La compagnie pétrolière française Total a été formellement interpelée par cinq organisations de la société civile, pour les risques écologiques que posent ses activités en Ouganda. La multinationale prévoit de forer plus de 400 puits avec l’objectif de produire 200 000 barils par jour dès 2020 dans la zone du lac Albert. Mais pour l’ONG « Les Amis de la Terre », ce projet va provoquer une catastrophe écologique dans toute la région des Grands Lacs africains.
L’ONG française de protection de l’environnement « Les Amis de la Terre » a adressé le lundi 24 juin 2019, une mise en demeure à Total S.A. L’action menée depuis Paris en France, avec la participation de quatre associations ougandaises (AFIEGO, CRED, NAPE/Amis de la Terre-Ouganda et NAVODA), porte sur deux exigences. Total devrait d’une part combler les défaillances de son plan de vigilance actuel, qui ne comprend aucune identification des risques, ni mesures spécifiques concernant ses activités en Ouganda ; et d’autre part mettre en œuvre de façon effective ce plan de vigilance, notamment les mesures que Total prévoit déjà dans des documents relatifs à ses activités en Ouganda.
Le géant pétrolier français prévoit de forer plus de 400 puits de pétrole avec l’objectif de produire 200 000 barils par jour dès 2020 dans la zone du lac Albert, qui délimite une partie de la frontière entre l’Ouganda et le Congo.
Mais selon les critiques de l’ONG française, laquelle s’est basée sur de longs mois d’enquête sur le terrain, ce méga projet pétrolier de Total aura de graves conséquences sur l’environnement, ainsi que pour les près de six millions d’habitants de cette région qui vivent de l’agriculture et de la pêche.
Les conséquences pourraient s’étendre dans toute la région des Grands Lacs africains
La chargée de plaidoyer de l’ONG « Les Amis de la Terre », qui a mené l’enquête dans la région du lac Albert avec ses partenaires ougandais a signalé le caractère général du danger lié à la réalisation du projet de Total. « Même les populations qui ne seront pas expropriées dans les environs du lac seront directement impactées par la pollution générée par l’activité pétrolière :la pollution de l’air, des sols et de l’eau, est inévitable dans le cadre de tels projets », a déploré Juliette Renaud.
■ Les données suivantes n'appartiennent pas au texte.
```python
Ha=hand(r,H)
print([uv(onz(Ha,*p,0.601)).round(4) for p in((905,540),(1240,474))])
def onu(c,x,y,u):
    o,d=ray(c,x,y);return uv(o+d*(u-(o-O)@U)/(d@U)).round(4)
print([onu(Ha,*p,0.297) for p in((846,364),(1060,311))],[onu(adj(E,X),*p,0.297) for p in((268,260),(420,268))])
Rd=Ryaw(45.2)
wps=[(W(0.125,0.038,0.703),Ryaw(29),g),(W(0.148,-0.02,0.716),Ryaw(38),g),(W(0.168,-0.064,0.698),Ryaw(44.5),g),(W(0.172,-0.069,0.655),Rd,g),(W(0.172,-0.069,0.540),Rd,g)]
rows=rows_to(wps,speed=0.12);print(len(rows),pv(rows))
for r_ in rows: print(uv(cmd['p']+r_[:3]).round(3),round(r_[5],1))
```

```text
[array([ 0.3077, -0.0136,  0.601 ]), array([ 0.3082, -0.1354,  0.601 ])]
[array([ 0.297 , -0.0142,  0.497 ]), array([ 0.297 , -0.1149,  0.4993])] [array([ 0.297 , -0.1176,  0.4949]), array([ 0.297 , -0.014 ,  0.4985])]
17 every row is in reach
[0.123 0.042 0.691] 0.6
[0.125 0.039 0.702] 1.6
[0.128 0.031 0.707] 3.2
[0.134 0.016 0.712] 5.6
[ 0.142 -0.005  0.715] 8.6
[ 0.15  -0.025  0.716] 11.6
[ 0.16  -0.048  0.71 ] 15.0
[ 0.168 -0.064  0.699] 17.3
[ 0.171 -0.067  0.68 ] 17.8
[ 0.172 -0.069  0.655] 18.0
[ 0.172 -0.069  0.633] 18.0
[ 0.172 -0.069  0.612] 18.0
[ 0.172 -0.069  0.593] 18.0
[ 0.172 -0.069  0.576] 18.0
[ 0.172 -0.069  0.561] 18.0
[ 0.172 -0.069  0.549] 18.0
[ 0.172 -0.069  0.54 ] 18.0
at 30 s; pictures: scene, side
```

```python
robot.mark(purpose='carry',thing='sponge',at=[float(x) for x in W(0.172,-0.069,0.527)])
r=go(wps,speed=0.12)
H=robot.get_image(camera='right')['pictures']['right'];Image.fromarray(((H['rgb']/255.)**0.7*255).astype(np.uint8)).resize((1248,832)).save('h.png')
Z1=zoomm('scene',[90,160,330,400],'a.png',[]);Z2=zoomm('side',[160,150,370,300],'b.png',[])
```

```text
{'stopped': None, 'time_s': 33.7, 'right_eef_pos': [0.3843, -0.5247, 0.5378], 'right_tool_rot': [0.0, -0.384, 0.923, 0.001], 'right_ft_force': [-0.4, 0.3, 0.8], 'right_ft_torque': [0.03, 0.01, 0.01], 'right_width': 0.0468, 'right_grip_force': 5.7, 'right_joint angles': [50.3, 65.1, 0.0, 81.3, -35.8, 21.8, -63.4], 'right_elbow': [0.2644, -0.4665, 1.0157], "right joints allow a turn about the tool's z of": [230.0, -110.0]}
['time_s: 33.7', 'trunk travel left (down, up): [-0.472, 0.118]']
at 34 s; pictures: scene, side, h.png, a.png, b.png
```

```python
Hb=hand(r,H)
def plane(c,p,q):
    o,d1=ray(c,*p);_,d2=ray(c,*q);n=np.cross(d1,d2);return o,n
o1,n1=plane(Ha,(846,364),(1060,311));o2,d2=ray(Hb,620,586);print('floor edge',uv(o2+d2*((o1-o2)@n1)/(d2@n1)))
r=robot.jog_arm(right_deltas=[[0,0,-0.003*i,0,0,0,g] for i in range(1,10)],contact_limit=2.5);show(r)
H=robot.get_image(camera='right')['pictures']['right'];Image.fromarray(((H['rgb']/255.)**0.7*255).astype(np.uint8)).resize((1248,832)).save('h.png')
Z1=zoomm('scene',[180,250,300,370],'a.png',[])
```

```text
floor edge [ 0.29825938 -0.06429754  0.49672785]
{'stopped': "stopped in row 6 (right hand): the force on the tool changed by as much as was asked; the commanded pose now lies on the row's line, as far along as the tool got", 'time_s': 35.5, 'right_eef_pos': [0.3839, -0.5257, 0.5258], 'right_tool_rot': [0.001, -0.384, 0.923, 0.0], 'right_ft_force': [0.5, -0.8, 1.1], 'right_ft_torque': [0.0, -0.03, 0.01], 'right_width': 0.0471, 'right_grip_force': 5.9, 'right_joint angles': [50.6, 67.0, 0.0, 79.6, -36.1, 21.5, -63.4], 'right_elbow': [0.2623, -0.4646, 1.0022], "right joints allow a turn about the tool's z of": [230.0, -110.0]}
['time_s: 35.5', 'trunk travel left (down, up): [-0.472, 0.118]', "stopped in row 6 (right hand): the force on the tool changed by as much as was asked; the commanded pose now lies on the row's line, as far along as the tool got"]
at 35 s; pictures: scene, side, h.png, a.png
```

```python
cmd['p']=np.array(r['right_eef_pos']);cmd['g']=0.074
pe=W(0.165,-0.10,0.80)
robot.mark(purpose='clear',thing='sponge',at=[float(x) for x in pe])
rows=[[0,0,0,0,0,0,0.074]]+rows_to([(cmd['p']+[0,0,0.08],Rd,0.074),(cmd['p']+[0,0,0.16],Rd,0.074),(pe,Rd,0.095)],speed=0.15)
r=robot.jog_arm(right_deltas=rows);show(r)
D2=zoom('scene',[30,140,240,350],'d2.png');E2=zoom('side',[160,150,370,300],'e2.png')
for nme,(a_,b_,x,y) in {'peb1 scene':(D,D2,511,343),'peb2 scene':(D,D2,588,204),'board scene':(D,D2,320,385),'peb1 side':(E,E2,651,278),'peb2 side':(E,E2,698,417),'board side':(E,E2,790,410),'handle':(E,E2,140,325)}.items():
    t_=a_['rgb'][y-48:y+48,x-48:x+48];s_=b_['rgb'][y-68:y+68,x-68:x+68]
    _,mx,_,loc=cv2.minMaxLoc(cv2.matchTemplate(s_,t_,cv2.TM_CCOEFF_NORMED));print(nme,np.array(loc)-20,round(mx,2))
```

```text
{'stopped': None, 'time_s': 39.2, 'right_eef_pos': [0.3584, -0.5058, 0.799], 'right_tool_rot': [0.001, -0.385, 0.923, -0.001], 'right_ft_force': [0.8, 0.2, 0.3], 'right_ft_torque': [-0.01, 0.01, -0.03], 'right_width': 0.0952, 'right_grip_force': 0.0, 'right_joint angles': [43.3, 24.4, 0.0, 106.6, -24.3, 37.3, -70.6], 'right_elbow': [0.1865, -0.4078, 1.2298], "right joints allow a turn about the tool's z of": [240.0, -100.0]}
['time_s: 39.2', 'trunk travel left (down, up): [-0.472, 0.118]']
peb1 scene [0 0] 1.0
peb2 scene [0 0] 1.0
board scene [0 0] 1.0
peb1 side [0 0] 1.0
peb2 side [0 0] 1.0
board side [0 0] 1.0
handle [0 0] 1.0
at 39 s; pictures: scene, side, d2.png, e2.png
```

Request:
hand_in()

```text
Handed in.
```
L’enquête attire également l’attention sur les conséquences d’une marée noire dans la zone du lac Albert. Pour les experts, pareil évènement sera catastrophique pour toute la région des Grands Lacs africains. « Le lac Albert est bien sûr concerné, mais aussi le Nil. Puisque nous sommes sur un des points de source du Nil avec tout un réseau d’oléoducs prévus, qui doivent passer sous le Nil. Des possibilités de forages horizontaux sont aussi prévues sous le lac Albert avec de grands risques de contamination de l’eau », explique Juliette Renaud. C’est en effet dans cette région, qui abrite également les lacs Tanganyika, Victoria et Kivu notamment, que se trouve la source du Nil. Tous les pays qui se partagent le Nil seraient donc affectés, jusqu’en Égypte.
À compter de la date de dépôt de la mise en demeure, Total S.A dispose d’un délai maximum de trois mois pour se conformer aux demandes de l’ONG « Amis de la Terre »-France et ses partenaires ougandais. Au-delà de ce délai, elles pourront saisir le juge pour qu’il ordonne à l’entreprise de le faire, le cas échéant sous astreinte financière.
La démarche entreprise par ces organisations est garantie par la nouvelle loi sur le « devoir de vigilance des multinationales », promulguée en mars 2017 en France. Il s’agit du premier cas d’utilisation de cette loi concernant les conséquences des activités d’une filiale d’un grand groupe français à l’étranger.